Image colormaps in Matplotlib - Time & Space Complexity
We want to understand how the time to apply a colormap to an image changes as the image size grows.
How does the processing time grow when we increase the number of pixels?
Analyze the time complexity of the following code snippet.
import matplotlib.pyplot as plt
import numpy as np
image = np.random.rand(512, 512)
plt.imshow(image, cmap='viridis')
plt.colorbar()
plt.show()
This code creates a 512x512 random image and applies the 'viridis' colormap to display it.
Identify the loops, recursion, array traversals that repeat.
- Primary operation: Applying the colormap to each pixel value in the image array.
- How many times: Once for every pixel, so total pixels = width x height.
As the image size grows, the number of pixels grows, so the work grows proportionally.
| Input Size (n = total pixels) | Approx. Operations |
|---|---|
| 10 x 10 = 100 | 100 operations |
| 100 x 100 = 10,000 | 10,000 operations |
| 1000 x 1000 = 1,000,000 | 1,000,000 operations |
Pattern observation: Doubling the image width and height quadruples the number of pixels and operations.
Time Complexity: O(n)
This means the time to apply the colormap grows linearly with the number of pixels in the image.

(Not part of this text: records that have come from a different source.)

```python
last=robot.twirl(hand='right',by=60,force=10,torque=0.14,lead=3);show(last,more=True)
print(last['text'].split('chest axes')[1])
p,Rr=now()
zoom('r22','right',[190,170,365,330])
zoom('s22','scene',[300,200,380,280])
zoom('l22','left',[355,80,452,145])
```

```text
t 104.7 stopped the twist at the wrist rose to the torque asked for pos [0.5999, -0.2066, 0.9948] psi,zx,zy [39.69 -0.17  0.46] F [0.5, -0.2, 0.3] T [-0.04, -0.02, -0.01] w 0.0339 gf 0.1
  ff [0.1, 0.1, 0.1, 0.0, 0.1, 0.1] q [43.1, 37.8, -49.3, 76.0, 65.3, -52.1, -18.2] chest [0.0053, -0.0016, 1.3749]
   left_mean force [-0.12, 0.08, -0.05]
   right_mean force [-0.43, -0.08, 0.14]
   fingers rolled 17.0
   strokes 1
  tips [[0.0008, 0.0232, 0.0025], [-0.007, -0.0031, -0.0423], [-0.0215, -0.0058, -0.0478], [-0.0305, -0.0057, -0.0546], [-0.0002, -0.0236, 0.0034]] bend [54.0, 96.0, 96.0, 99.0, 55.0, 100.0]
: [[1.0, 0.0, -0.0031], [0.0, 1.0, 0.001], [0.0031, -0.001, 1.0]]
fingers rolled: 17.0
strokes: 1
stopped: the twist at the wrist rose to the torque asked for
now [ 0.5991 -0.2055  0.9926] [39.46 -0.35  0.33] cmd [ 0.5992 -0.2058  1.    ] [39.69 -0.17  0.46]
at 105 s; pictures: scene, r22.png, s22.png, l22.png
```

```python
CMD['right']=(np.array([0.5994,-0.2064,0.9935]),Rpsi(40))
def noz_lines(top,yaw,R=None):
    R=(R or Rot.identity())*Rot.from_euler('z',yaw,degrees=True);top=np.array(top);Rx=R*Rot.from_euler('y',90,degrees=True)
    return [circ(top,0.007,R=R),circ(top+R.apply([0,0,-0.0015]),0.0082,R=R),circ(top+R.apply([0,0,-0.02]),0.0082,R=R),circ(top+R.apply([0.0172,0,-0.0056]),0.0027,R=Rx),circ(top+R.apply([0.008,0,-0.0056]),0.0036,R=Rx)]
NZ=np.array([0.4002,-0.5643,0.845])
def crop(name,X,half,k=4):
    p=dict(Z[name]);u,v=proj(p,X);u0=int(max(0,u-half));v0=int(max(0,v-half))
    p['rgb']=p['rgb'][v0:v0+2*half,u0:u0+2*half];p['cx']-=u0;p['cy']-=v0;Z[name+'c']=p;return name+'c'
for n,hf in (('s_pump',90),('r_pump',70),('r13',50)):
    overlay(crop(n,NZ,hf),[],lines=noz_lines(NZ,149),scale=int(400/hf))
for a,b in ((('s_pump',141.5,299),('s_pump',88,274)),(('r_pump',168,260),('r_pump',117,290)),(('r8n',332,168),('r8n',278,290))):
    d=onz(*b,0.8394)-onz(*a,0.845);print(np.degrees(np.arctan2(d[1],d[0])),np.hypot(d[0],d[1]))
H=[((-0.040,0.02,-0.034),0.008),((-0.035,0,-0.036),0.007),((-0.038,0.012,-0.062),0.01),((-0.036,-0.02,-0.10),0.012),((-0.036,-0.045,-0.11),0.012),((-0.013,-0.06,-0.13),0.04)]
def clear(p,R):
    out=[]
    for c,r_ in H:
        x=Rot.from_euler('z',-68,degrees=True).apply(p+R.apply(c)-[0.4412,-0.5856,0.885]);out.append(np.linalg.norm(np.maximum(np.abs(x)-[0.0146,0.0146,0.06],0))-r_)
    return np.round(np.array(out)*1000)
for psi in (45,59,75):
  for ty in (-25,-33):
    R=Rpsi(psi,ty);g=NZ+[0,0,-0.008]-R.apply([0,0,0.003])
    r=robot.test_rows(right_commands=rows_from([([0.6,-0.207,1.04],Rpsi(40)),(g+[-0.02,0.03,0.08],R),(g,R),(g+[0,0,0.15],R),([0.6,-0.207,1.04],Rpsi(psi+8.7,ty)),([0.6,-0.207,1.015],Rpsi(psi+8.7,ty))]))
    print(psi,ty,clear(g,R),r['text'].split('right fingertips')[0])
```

[X] Wrong: "Applying a colormap takes the same time no matter the image size."
[OK] Correct: Each pixel must be processed, so more pixels mean more work and more time.
Understanding how image size affects processing time helps you explain performance in real data visualization tasks.
What if we used a smaller colormap lookup table instead of mapping each pixel individually? How would the time complexity change?